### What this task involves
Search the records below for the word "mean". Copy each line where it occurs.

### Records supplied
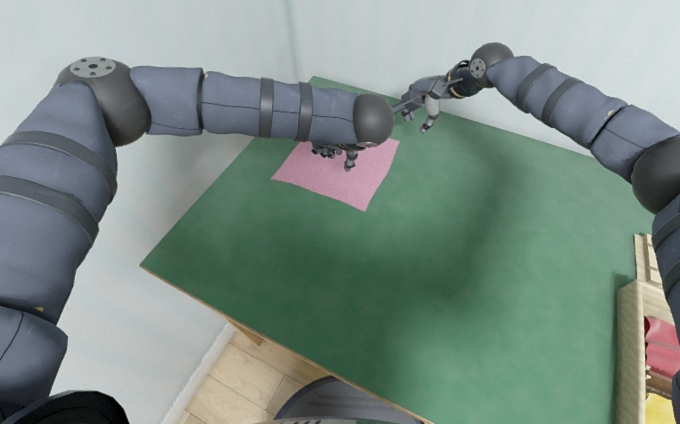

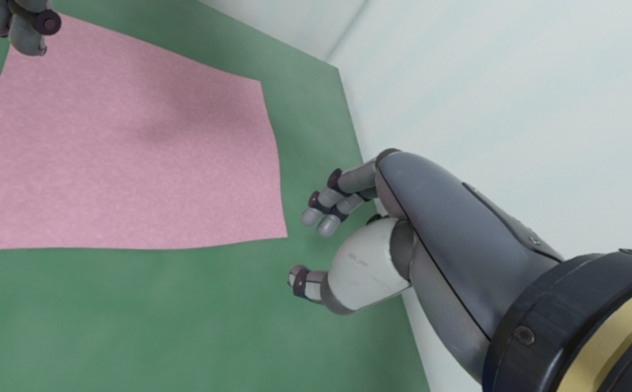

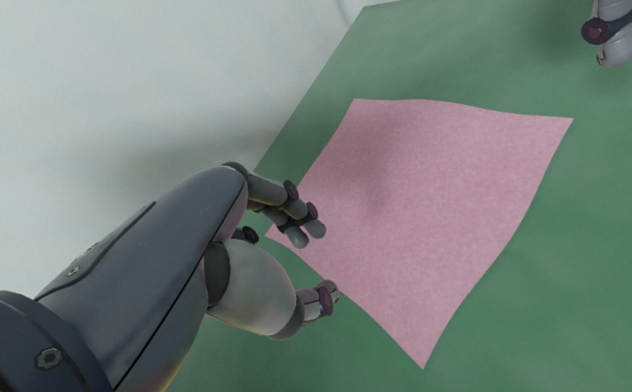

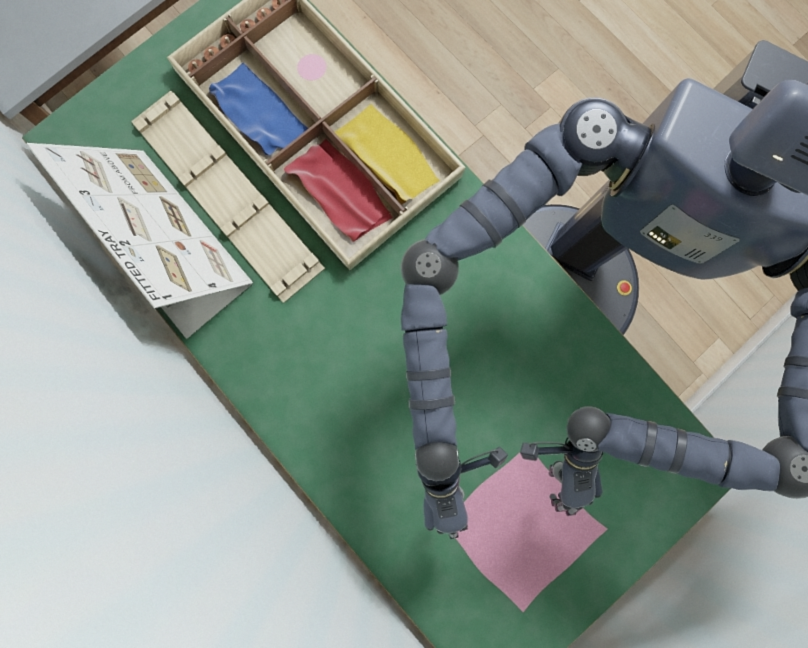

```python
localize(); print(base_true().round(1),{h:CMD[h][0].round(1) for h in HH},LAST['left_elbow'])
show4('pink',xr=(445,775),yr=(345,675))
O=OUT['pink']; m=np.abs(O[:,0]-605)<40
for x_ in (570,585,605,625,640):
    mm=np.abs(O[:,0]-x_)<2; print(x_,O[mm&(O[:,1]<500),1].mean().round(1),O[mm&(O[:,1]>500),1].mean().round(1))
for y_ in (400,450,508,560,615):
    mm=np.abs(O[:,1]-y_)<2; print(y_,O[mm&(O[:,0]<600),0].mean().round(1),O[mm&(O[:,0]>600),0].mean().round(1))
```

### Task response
    mm=np.abs(O[:,0]-x_)<2; print(x_,O[mm&(O[:,1]<500),1].mean().round(1),O[mm&(O[:,1]>500),1].mean().round(1))
    mm=np.abs(O[:,1]-y_)<2; print(y_,O[mm&(O[:,0]<600),0].mean().round(1),O[mm&(O[:,0]>600),0].mean().round(1))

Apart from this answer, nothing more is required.